They demonstrated that an abnormal form of tau protein, as it occurs in Alzheimer's disease, could be produced in very simple cell models in an unambiguous way.
They also show an example of a chemical compound, found in nature, which is highly effective to completely suppress the abnormal changes of tau.
Researchers have developed a simple cellular assay for the pathological modification of tau protein by abnormal hyperphosphorylation, as seen in Alzheimer's disease and a variety of other neurological disorders (tauopathies).
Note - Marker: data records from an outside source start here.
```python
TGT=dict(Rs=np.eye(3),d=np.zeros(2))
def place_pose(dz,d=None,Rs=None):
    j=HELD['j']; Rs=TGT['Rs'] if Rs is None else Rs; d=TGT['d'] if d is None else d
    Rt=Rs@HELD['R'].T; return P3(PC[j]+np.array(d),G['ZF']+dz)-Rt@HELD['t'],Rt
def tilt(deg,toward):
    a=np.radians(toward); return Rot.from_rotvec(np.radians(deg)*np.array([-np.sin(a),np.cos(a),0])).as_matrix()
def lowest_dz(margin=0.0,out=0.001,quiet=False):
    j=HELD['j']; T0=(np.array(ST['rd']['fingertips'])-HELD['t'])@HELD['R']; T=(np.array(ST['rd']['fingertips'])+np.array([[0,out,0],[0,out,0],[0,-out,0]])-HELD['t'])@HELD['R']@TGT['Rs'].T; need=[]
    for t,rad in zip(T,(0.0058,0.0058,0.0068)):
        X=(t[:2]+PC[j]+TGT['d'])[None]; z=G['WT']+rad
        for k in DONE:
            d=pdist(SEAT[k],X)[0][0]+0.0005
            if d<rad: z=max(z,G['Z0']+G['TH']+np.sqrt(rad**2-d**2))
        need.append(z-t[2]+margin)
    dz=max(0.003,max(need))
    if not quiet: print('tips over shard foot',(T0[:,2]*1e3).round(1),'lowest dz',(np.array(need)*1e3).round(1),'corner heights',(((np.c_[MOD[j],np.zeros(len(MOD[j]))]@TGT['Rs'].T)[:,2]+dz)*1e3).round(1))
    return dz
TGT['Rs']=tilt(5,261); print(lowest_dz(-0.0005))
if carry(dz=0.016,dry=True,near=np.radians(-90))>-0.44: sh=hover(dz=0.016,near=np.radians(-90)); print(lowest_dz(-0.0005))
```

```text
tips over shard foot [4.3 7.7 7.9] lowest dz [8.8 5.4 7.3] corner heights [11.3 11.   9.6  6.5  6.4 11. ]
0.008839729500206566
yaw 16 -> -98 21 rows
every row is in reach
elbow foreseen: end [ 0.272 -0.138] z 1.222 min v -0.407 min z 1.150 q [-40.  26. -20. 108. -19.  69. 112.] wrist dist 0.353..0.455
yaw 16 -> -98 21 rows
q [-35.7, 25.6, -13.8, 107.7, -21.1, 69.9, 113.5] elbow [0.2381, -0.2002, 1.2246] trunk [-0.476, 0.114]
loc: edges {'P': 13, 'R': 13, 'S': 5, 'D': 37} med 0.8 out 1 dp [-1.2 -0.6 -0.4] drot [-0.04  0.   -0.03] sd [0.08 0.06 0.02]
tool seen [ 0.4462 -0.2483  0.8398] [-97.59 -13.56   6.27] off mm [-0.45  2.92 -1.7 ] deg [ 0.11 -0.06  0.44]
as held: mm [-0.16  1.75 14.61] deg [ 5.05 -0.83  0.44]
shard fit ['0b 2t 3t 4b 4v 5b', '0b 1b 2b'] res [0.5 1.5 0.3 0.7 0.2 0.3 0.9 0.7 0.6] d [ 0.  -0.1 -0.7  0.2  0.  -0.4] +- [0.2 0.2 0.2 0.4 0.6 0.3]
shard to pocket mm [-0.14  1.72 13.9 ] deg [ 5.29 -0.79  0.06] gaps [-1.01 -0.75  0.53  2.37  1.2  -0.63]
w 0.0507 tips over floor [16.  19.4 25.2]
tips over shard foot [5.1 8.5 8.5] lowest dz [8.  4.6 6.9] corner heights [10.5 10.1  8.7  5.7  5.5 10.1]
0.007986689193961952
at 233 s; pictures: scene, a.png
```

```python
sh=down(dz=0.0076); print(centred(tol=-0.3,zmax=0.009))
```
The assay could be utilized to screen for drugs against these disorders, and the discovery of a very effective small molecule is described as an example.
Tau proteins are a family of neuron-specific proteins thought to play a significant role in the organization of the skeleton of nerve cells.
This protein has been known to be abnormally modified in degenerating neurons in Alzheimer's disease in a process called neurofibrillary degeneration.
And this form of neurodegeneration is believed to be the leading cause of the massive loss of brain mass and function in many dementias, and its inhibition can be expected to change the prognosis of Alzheimer's disease significantly.
Cell models are important tools to examine the molecular mechanisms involved in specific disease processes, and also the mechanisms of drugs, which act against them.
For the process of tau hyperphosphorylation, credible models with utility for drug discovery have not been established to date.
However, the model developed at Sirenade AG under the leadership of Dr. Hanno Roder, fills this important gap.
The study is published in the April issue of the Journal of Alzheimer's Disease.